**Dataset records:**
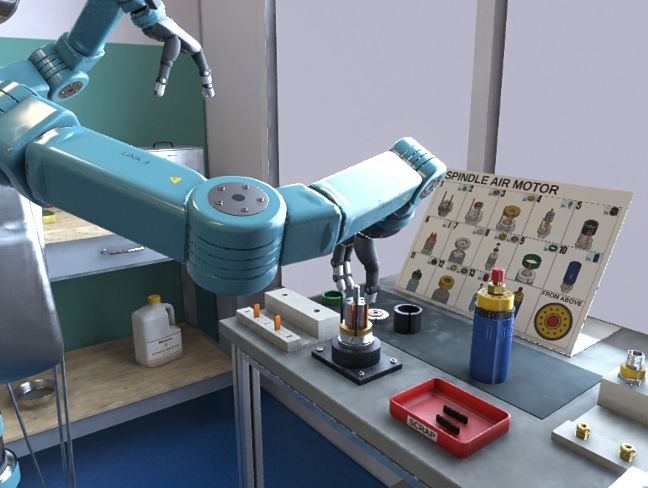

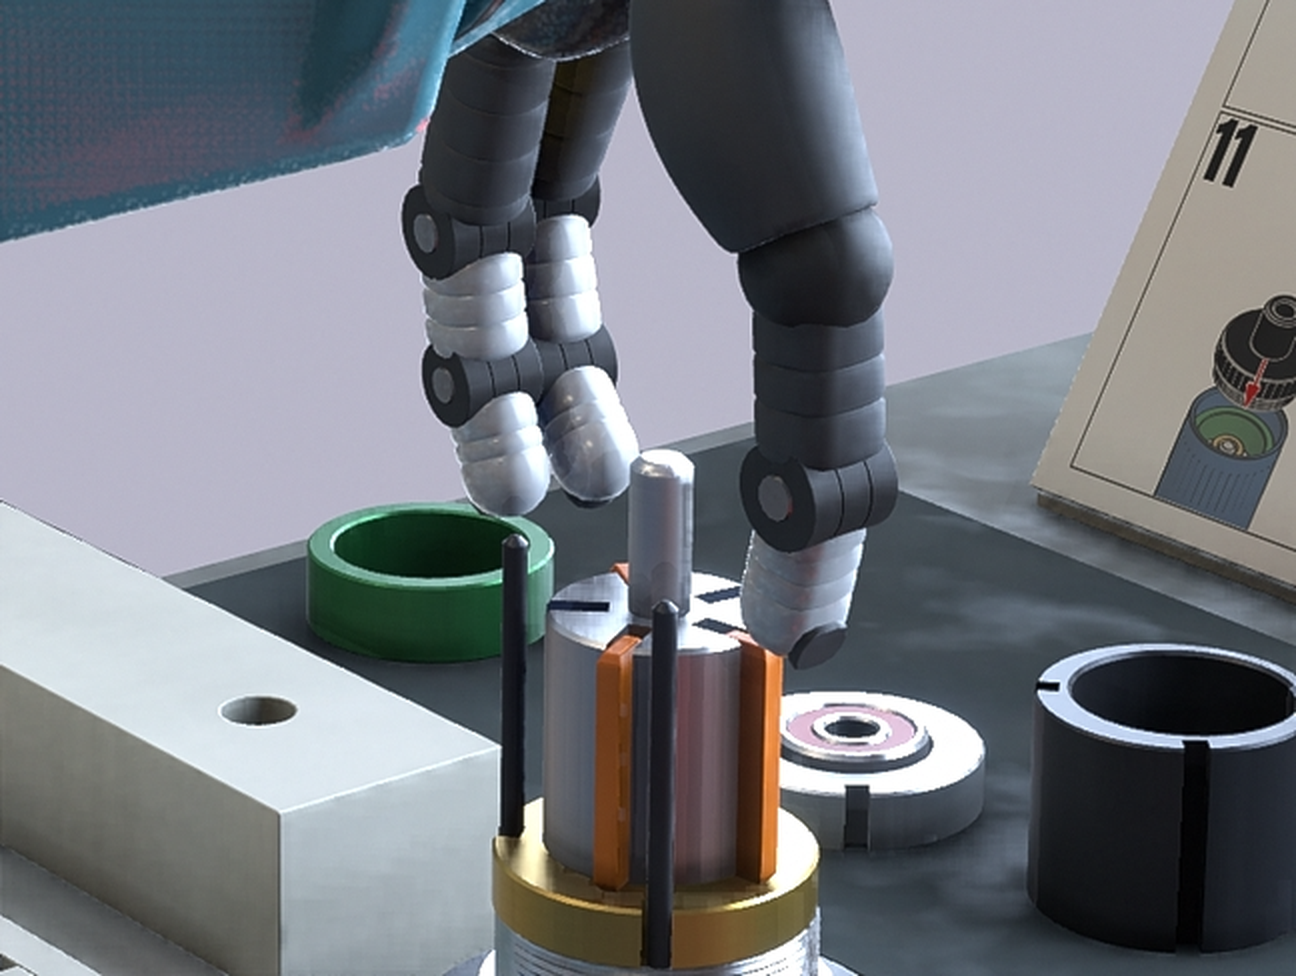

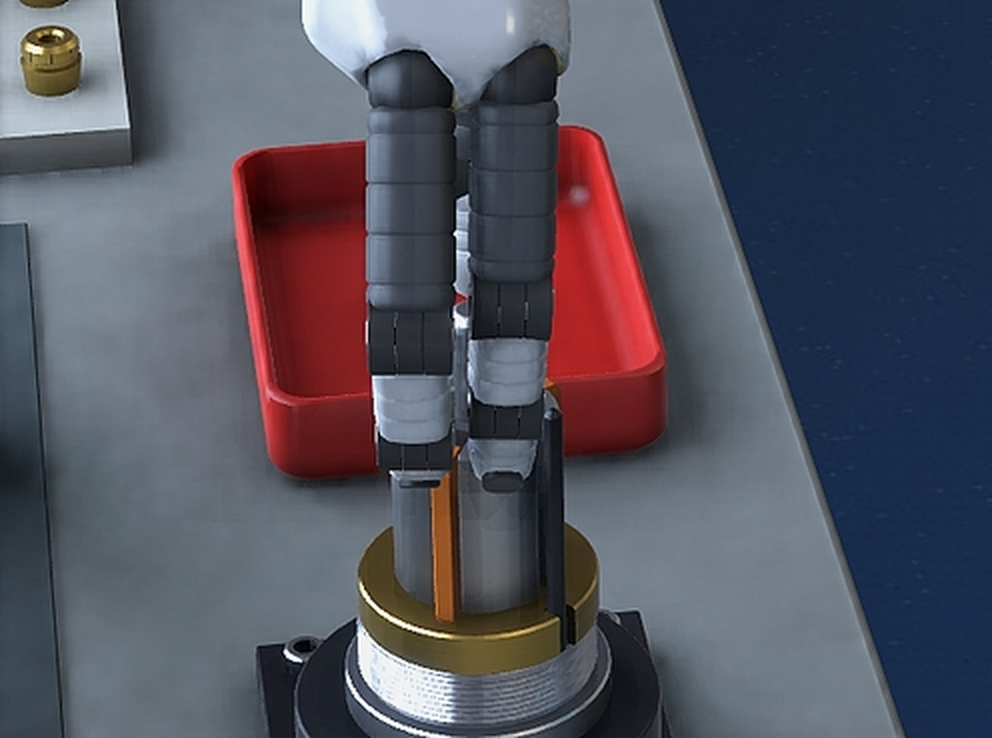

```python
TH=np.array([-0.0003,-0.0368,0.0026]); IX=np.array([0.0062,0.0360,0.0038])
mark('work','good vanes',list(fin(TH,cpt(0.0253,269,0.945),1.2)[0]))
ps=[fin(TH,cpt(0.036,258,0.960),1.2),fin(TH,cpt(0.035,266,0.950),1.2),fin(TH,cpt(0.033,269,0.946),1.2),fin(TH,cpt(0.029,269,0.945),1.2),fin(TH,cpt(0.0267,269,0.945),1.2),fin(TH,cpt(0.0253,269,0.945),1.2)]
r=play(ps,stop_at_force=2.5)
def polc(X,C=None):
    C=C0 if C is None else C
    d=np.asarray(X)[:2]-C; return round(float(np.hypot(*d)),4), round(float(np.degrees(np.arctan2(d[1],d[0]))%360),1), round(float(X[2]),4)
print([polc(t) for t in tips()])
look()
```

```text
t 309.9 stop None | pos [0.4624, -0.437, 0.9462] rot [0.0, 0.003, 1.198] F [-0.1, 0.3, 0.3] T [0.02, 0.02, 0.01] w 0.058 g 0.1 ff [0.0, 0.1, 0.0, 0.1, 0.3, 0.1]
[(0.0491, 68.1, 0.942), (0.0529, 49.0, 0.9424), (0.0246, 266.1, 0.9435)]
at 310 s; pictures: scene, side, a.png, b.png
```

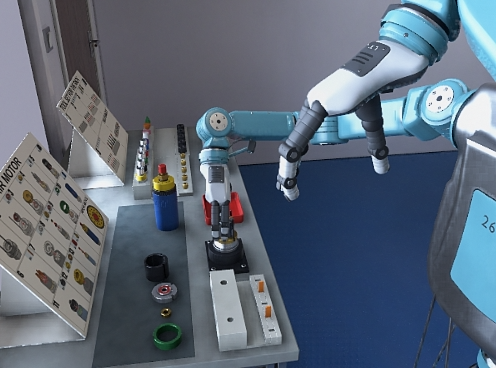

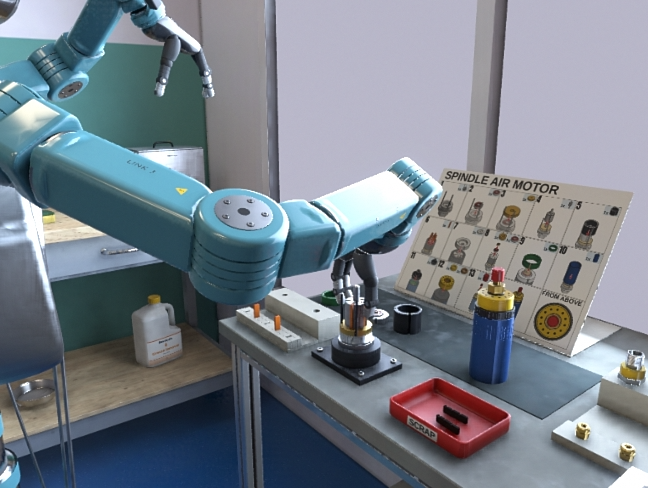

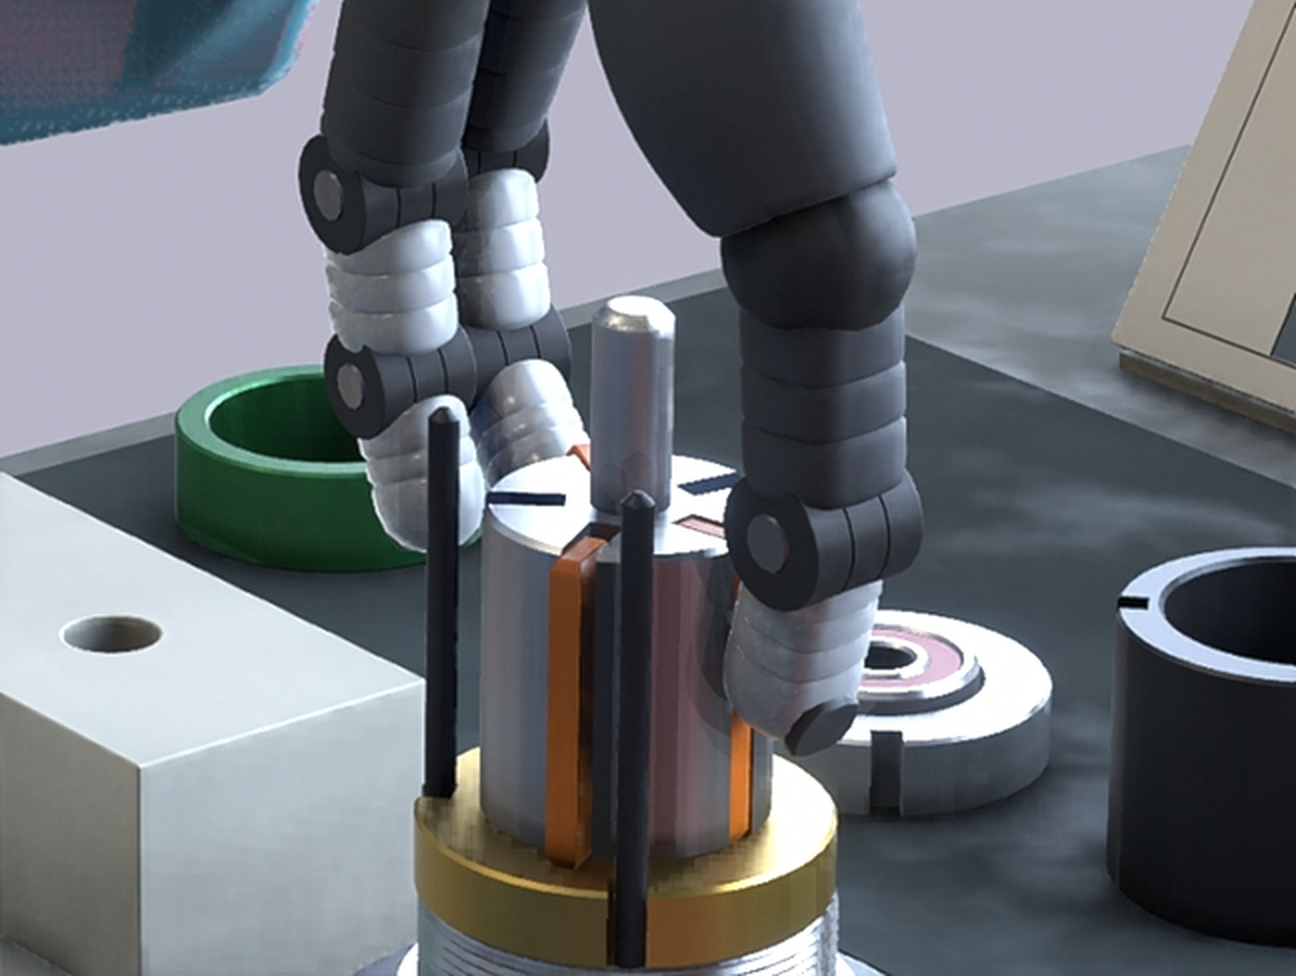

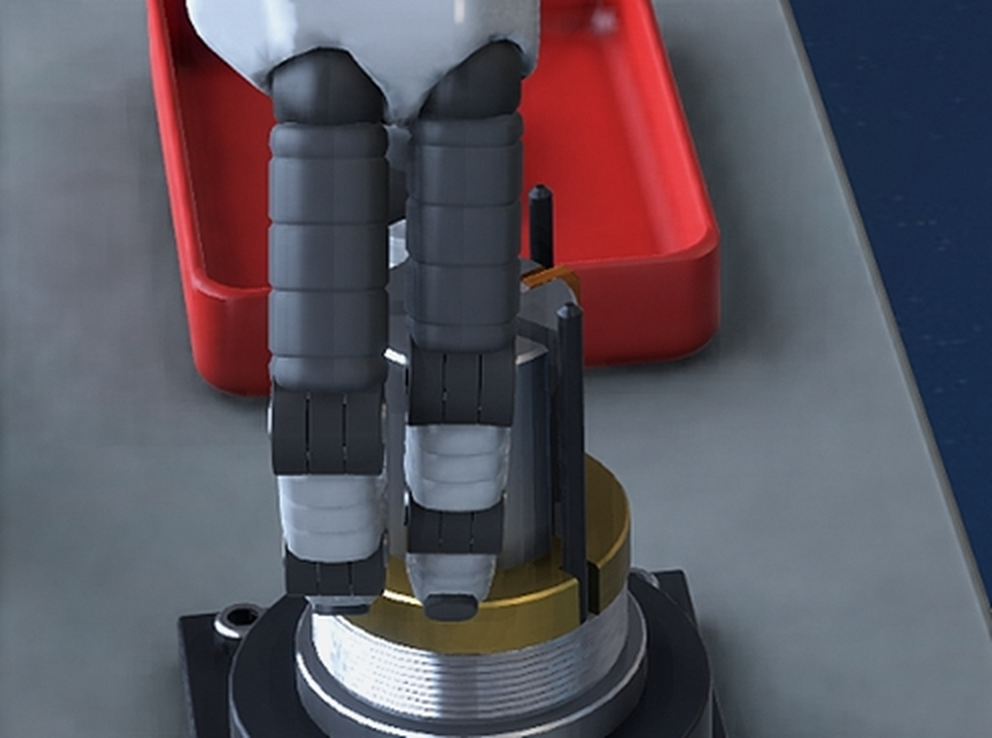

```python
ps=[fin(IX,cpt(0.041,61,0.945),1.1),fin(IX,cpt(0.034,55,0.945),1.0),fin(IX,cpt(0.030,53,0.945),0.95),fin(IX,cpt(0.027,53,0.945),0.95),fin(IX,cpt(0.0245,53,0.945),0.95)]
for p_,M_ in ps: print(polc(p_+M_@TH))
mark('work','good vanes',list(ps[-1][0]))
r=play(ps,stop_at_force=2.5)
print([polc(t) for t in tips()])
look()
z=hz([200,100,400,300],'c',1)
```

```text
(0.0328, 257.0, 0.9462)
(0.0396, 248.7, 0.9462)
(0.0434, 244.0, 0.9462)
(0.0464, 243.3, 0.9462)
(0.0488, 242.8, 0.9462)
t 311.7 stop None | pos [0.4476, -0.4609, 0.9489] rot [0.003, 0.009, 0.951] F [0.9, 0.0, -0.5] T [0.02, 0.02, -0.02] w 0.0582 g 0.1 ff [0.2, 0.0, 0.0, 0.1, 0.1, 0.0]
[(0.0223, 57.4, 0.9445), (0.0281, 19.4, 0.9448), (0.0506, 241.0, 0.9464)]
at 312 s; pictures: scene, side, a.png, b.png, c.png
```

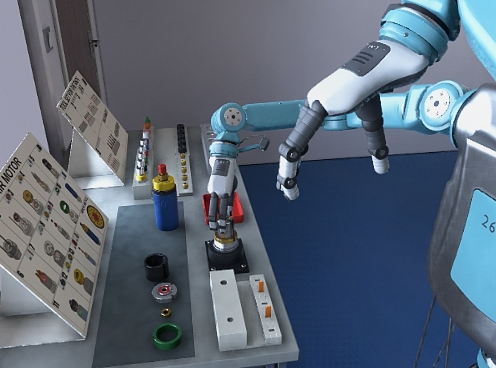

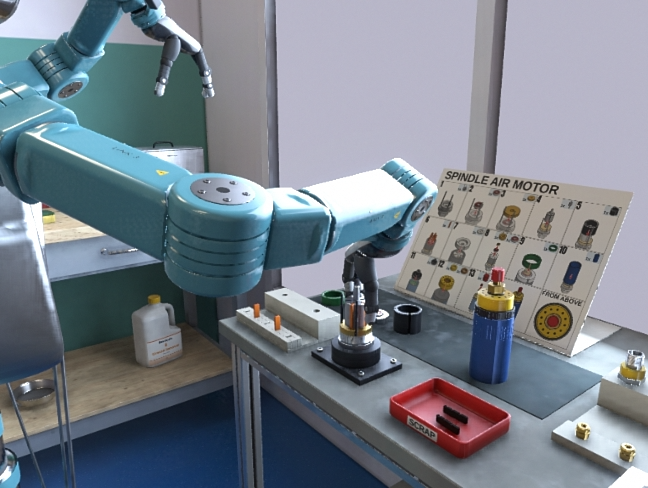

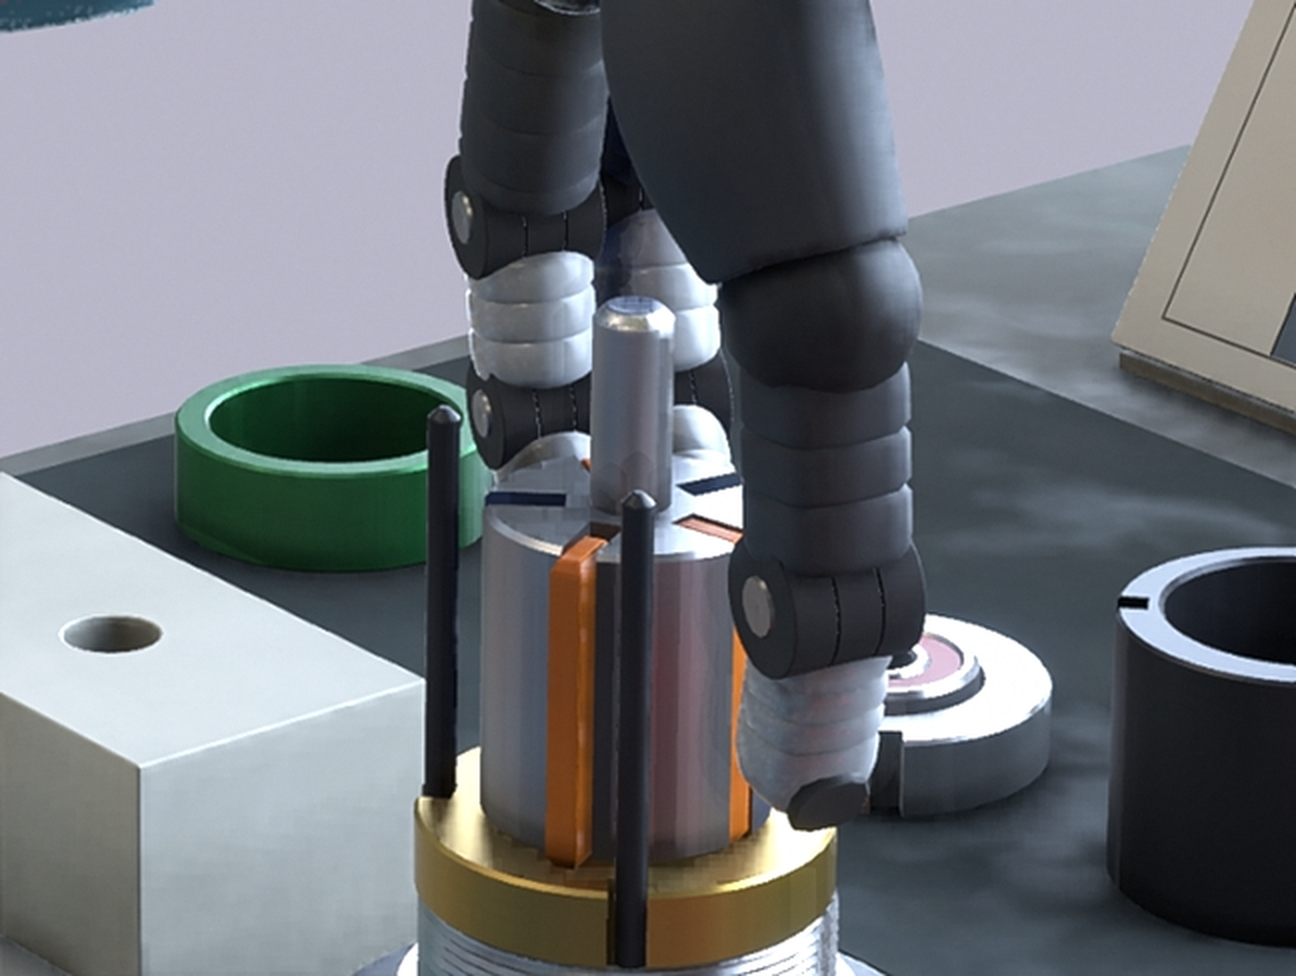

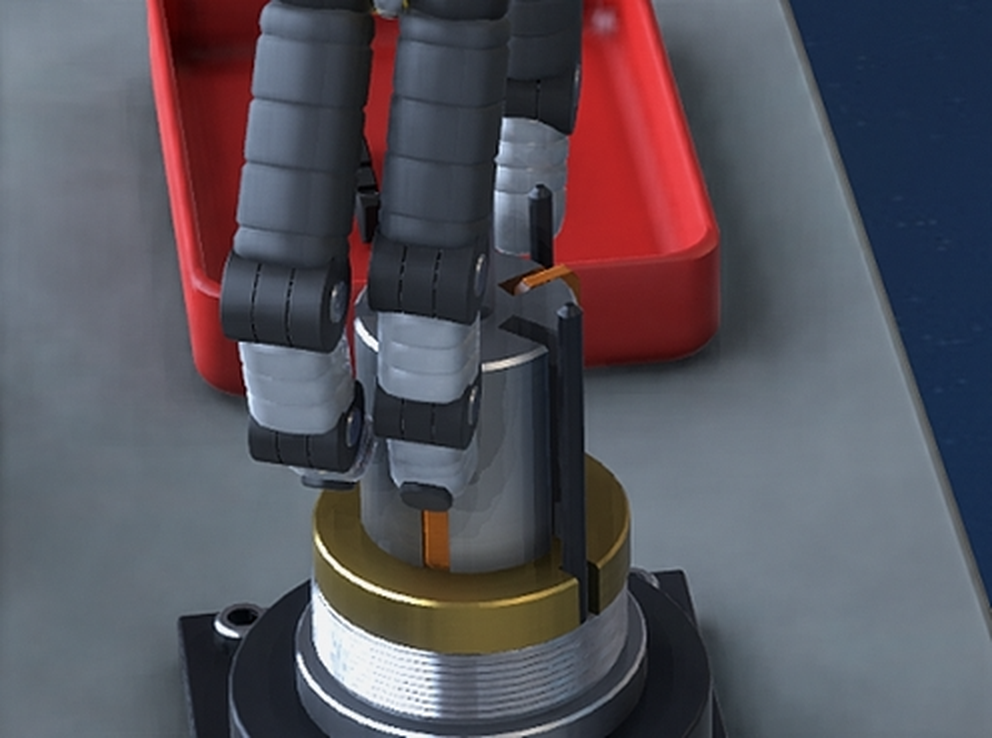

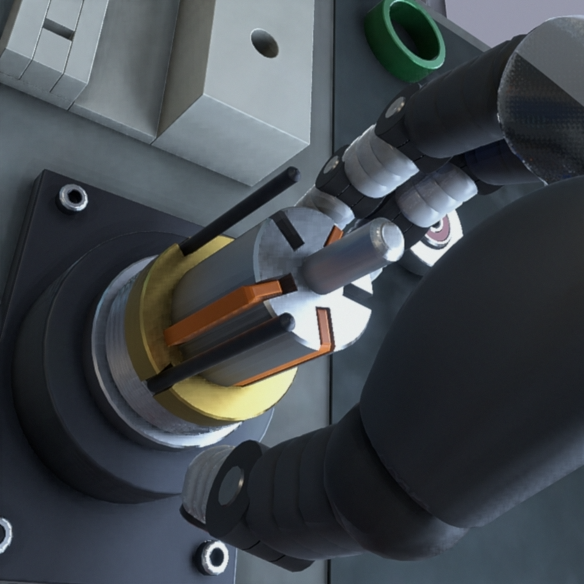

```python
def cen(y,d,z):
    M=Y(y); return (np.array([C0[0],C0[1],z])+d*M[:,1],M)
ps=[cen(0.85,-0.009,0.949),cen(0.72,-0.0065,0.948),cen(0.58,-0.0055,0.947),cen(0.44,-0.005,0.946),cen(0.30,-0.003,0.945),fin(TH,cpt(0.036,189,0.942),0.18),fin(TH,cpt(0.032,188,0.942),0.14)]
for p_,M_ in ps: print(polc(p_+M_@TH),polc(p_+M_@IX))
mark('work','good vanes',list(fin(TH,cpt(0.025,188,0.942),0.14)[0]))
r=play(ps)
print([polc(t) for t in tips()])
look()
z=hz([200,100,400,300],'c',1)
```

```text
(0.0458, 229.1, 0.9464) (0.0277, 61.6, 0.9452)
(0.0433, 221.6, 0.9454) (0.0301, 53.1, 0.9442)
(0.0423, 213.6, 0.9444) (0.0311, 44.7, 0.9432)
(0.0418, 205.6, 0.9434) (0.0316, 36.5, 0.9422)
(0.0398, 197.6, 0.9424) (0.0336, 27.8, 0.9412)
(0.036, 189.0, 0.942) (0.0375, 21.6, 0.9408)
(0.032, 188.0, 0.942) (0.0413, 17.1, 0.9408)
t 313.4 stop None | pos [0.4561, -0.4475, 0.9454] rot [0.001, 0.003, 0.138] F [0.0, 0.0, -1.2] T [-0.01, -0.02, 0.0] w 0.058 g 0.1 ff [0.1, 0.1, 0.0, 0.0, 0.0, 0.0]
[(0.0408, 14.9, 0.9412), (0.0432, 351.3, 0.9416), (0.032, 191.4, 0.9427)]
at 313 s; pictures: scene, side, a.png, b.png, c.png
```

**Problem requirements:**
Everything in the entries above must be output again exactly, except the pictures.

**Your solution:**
```python
TH=np.array([-0.0003,-0.0368,0.0026]); IX=np.array([0.0062,0.0360,0.0038])
mark('work','good vanes',list(fin(TH,cpt(0.0253,269,0.945),1.2)[0]))
ps=[fin(TH,cpt(0.036,258,0.960),1.2),fin(TH,cpt(0.035,266,0.950),1.2),fin(TH,cpt(0.033,269,0.946),1.2),fin(TH,cpt(0.029,269,0.945),1.2),fin(TH,cpt(0.0267,269,0.945),1.2),fin(TH,cpt(0.0253,269,0.945),1.2)]
r=play(ps,stop_at_force=2.5)
def polc(X,C=None):
    C=C0 if C is None else C
    d=np.asarray(X)[:2]-C; return round(float(np.hypot(*d)),4), round(float(np.degrees(np.arctan2(d[1],d[0]))%360),1), round(float(X[2]),4)
print([polc(t) for t in tips()])
look()
```

```text
t 309.9 stop None | pos [0.4624, -0.437, 0.9462] rot [0.0, 0.003, 1.198] F [-0.1, 0.3, 0.3] T [0.02, 0.02, 0.01] w 0.058 g 0.1 ff [0.0, 0.1, 0.0, 0.1, 0.3, 0.1]
[(0.0491, 68.1, 0.942), (0.0529, 49.0, 0.9424), (0.0246, 266.1, 0.9435)]
at 310 s; pictures: scene, side, a.png, b.png
```





```python
ps=[fin(IX,cpt(0.041,61,0.945),1.1),fin(IX,cpt(0.034,55,0.945),1.0),fin(IX,cpt(0.030,53,0.945),0.95),fin(IX,cpt(0.027,53,0.945),0.95),fin(IX,cpt(0.0245,53,0.945),0.95)]
for p_,M_ in ps: print(polc(p_+M_@TH))
mark('work','good vanes',list(ps[-1][0]))
r=play(ps,stop_at_force=2.5)
print([polc(t) for t in tips()])
look()
z=hz([200,100,400,300],'c',1)
```

```text
(0.0328, 257.0, 0.9462)
(0.0396, 248.7, 0.9462)
(0.0434, 244.0, 0.9462)
(0.0464, 243.3, 0.9462)
(0.0488, 242.8, 0.9462)
t 311.7 stop None | pos [0.4476, -0.4609, 0.9489] rot [0.003, 0.009, 0.951] F [0.9, 0.0, -0.5] T [0.02, 0.02, -0.02] w 0.0582 g 0.1 ff [0.2, 0.0, 0.0, 0.1, 0.1, 0.0]
[(0.0223, 57.4, 0.9445), (0.0281, 19.4, 0.9448), (0.0506, 241.0, 0.9464)]
at 312 s; pictures: scene, side, a.png, b.png, c.png
```






```python
def cen(y,d,z):
    M=Y(y); return (np.array([C0[0],C0[1],z])+d*M[:,1],M)
ps=[cen(0.85,-0.009,0.949),cen(0.72,-0.0065,0.948),cen(0.58,-0.0055,0.947),cen(0.44,-0.005,0.946),cen(0.30,-0.003,0.945),fin(TH,cpt(0.036,189,0.942),0.18),fin(TH,cpt(0.032,188,0.942),0.14)]
for p_,M_ in ps: print(polc(p_+M_@TH),polc(p_+M_@IX))
mark('work','good vanes',list(fin(TH,cpt(0.025,188,0.942),0.14)[0]))
r=play(ps)
print([polc(t) for t in tips()])
look()
z=hz([200,100,400,300],'c',1)
```

```text
(0.0458, 229.1, 0.9464) (0.0277, 61.6, 0.9452)
(0.0433, 221.6, 0.9454) (0.0301, 53.1, 0.9442)
(0.0423, 213.6, 0.9444) (0.0311, 44.7, 0.9432)
(0.0418, 205.6, 0.9434) (0.0316, 36.5, 0.9422)
(0.0398, 197.6, 0.9424) (0.0336, 27.8, 0.9412)
(0.036, 189.0, 0.942) (0.0375, 21.6, 0.9408)
(0.032, 188.0, 0.942) (0.0413, 17.1, 0.9408)
t 313.4 stop None | pos [0.4561, -0.4475, 0.9454] rot [0.001, 0.003, 0.138] F [0.0, 0.0, -1.2] T [-0.01, -0.02, 0.0] w 0.058 g 0.1 ff [0.1, 0.1, 0.0, 0.0, 0.0, 0.0]
[(0.0408, 14.9, 0.9412), (0.0432, 351.3, 0.9416), (0.032, 191.4, 0.9427)]
at 313 s; pictures: scene, side, a.png, b.png, c.png
```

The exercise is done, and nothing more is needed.